Author: Martin van Creveld
Publisher: Macmillan
Published: 2010-08-03
Total Pages: 381
ISBN-13: 1429943688
DOWNLOAD EBOOKThe definitive one-volume history of Israel by its most distinguished historian From its Zionist beginnings at the end of the nineteenth century through the past sixty, tumultuous years, the state of Israel has been, as van Creveld argues, "the greatest success story in the entire twentieth century." In this crisp volume, he skillfully relates the improbable story of a nationless people who, given a hot and arid patch of land and coping with every imaginable obstacle, founded a country that is now the envy of surrounding states. While most studies on Israel focus on the political, this encompassing history weaves together the nation's economic, social, cultural and religious narratives while also offering diplomatic solutions to help Israel achieve peace. Without question, this is the best one-volume history of Israel and its people.
Author: R. S. Guthrie
Publisher:
Published: 2012-07-06
Total Pages: 230
ISBN-13: 9780983511267
DOWNLOAD EBOOKBlood Land is a gritty, emotional saga set in the Wyoming badlands with both greed and vengeance at its core. When billions of dollars in natural gas rights hang in the balance and the town's top law officer's wife is slain by her own blood, a reluctant hero is forced to battle his own demons and ultimately choose between justice, revenge, and duty.
Author: Lyda Favali
Publisher: Indiana University Press
Published: 2003-06-18
Total Pages: 371
ISBN-13: 0253109841
DOWNLOAD EBOOKIn Eritrea, state, traditional, and religious laws equally prevail, but any of these legal systems may be put into play depending upon the individual or individuals involved in a legal dispute. Because of conflicting laws, it has been difficult for Eritreans to come to a consensus on what constitutes their legal system. In Blood, Land, and Sex, Lyda Favali and Roy Pateman examine the roles of the state, ethnic groups, religious groups, and the international community in several key areas of Eritrean law -- blood feud or murder, land tenure, gender relations (marriage, prostitution, rape), and female genital surgery. Favali and Pateman explore the intersections of the various laws and discuss how change can be brought to communities where legal ambiguity prevails, often to the grave harm of women and other powerless individuals.
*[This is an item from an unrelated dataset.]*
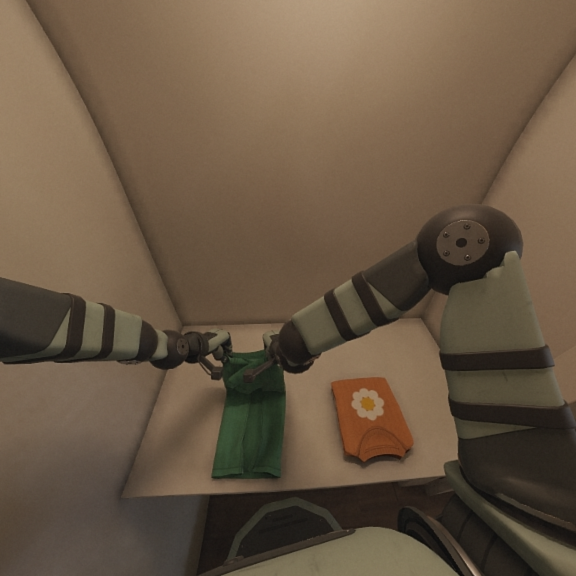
This significant book focuses on how Eritrea and other newly emerging democracies might build pluralist legal systems that will be acceptable to an ethnically and religiously diverse population.
Author: Jon Land
Publisher: Macmillan
Published: 2003-04-14
Total Pages: 420
ISBN-13: 9780765341488
DOWNLOAD EBOOKA novel about an Israeli and a Palestinian who try to prevent an African warlord's terrorist plot against the United States.
Author: Faith Hunter
Publisher: Penguin
Published: 2016-08-02
Total Pages: 386
ISBN-13: 0698184483
DOWNLOAD EBOOKIn this series set in the same world as the Jane Yellowrock novels, New York Times bestselling author Faith Hunter introduces Nell Ingram, who wields powers as old as the earth. When Nell Ingram met skinwalker Jane Yellowrock, she was almost alone in the world, exiled by both choice and fear from the cult she was raised in, defending herself with the magic she drew from her deep connection to the forest that surrounds her. Now, Jane has referred Nell to PsyLED, a Homeland Security agency policing paranormals, and agent Rick LaFleur has shown up at Nell’s doorstep. His appearance forces her out of her isolated life into an investigation that leads to the vampire Blood Master of Nashville. Nell has a team—and a mission. But to find the Master’s kidnapped vassal, Nell and the PsyLED team will be forced to go deep into the heart of the very cult Nell fears, infiltrating the cult and a humans-only terrorist group before time runs out...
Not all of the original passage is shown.